The ecologists tell us that there is less species diversity on islands than on the mainland. When the Audubon Christmas bird count is done each year, that seems to confirm it. As for vegetable gardening, I've given up on a few species, so my garden is less diverse. I would grow corn if I could reliably keep the raccoons and earworms out of it, but I can’t, at least not without more effort than it’s worth. So I don't do it any more, although back in the 1980s I devoted an entire garden plot to it. I've given up on winter squash, also; not that it can't be grown here--it does well, in fact--but I find that I don't eat it. No eggplant this year, either, though for no good reason. One year, enthused over heirloom tomato varieties offered by members of the Seed Savers Exchange--I offered heirloom dry beans when I was a member in the 1980s and 1990s--I must have nursed thirty different varieties from seed to garden, just to see which ones did the best in this microclimate which is not, as someone once said, the tomato capitol of the planet.
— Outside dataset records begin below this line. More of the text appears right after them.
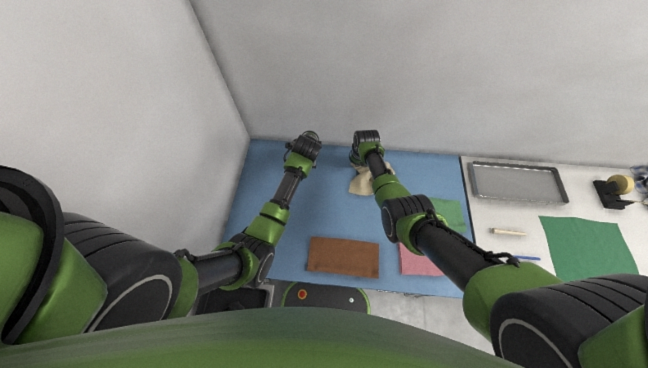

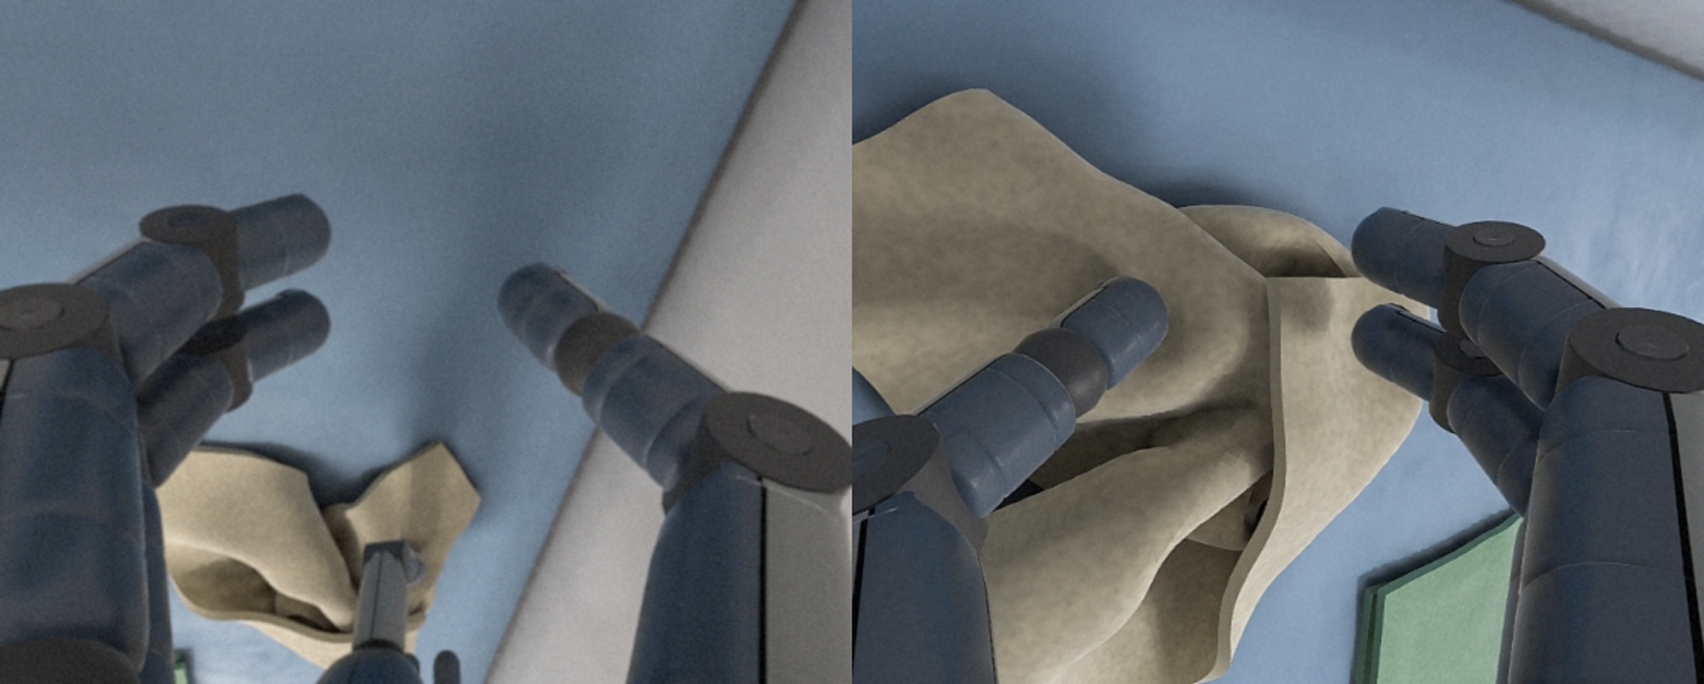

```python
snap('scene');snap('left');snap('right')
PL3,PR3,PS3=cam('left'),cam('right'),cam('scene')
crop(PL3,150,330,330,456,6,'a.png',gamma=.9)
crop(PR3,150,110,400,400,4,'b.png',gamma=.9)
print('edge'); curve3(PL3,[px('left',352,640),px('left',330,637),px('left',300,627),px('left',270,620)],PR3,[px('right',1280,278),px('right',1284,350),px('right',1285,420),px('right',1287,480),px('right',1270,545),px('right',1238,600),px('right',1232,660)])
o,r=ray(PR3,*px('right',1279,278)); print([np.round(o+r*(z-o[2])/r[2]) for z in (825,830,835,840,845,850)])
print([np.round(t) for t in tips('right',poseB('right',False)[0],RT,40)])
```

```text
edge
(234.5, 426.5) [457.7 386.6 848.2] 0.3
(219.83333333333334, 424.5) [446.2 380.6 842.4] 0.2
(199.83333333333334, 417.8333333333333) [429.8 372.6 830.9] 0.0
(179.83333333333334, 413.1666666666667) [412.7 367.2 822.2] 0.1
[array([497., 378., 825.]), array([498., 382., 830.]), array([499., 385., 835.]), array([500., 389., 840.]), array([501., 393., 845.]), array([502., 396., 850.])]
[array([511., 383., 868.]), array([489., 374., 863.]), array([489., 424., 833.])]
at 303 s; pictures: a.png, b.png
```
On a smaller scale I did the same with heirloom beans. One of the lessons learned is that a single growing year is not enough time to test a variety. How does it perform in a hot year, how does it do in a cool one? A wet one, a dry one? With a side dressing of fertilizer or without? When planted early or late? In soil that is more acidic or less? How does it respond to mulch? And so forth. Those continuous experiments with varieties, to see which grow best (and taste best), as well as continuous selection of the most vigorous, early, disease-free plants for seed, have served to make a better yielding, more efficient, and tastier produce garden. 
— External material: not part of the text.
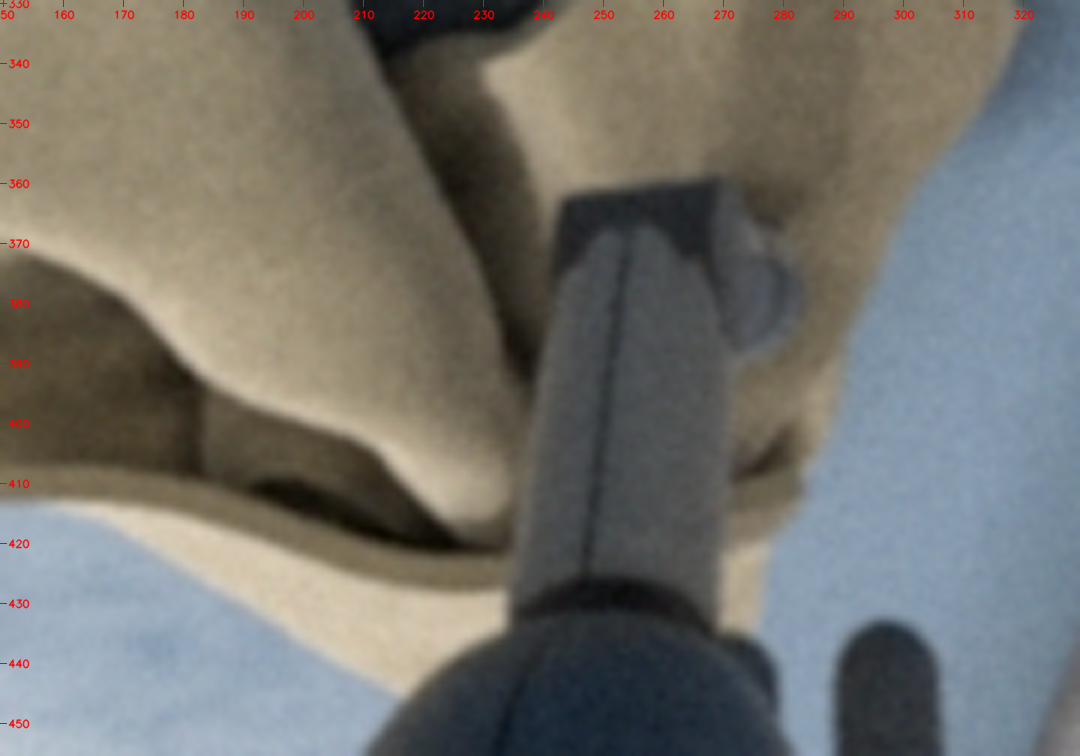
I didn't intend to make a longitudinal study when I started here in 1980, but it's happened. I have the yearly records, also, first kept in a notebook by hand, and then on the computer. At some point, when I have more time on my hands, I may post them on this blog for future reference, though with the caveat that what has worked for me over here on this island in eastern Penobscot Bay will not work the same way for you over there, wherever you may be.